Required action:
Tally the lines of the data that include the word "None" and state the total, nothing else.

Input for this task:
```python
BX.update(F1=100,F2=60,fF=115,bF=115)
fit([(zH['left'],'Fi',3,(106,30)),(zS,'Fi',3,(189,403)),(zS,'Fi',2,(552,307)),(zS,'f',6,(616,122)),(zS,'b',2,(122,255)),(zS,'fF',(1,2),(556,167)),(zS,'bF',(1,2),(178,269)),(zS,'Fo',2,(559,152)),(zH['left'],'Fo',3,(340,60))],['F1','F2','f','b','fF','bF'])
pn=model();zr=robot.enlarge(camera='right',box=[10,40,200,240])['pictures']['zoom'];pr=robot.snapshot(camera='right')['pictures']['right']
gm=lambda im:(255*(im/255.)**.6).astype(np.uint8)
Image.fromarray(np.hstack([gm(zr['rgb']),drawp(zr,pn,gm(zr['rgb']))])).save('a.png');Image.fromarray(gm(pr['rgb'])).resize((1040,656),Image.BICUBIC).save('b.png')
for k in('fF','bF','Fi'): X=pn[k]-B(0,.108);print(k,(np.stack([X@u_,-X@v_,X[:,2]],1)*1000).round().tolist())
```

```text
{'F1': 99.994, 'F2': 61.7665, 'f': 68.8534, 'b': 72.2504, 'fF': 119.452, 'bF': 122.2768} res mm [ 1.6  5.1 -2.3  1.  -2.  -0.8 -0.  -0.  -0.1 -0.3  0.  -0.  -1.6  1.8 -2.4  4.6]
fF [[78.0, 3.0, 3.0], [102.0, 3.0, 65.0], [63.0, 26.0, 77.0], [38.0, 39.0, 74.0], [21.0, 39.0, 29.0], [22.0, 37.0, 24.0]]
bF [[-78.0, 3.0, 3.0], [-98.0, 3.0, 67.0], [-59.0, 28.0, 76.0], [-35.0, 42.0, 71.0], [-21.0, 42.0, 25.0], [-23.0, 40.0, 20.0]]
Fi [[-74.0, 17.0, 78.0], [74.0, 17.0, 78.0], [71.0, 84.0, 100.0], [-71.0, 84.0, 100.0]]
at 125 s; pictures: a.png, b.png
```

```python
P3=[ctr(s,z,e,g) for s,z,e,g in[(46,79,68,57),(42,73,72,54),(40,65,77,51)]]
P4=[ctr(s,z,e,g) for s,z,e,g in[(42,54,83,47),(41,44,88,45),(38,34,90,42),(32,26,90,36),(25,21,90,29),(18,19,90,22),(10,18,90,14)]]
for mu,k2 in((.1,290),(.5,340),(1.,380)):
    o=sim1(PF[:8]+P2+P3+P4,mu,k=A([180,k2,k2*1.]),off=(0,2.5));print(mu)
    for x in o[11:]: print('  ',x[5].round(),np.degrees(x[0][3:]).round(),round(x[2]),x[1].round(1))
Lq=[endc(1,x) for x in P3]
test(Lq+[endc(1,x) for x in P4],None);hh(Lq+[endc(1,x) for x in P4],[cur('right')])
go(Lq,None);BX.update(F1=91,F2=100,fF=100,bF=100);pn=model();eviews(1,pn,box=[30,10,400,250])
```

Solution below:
2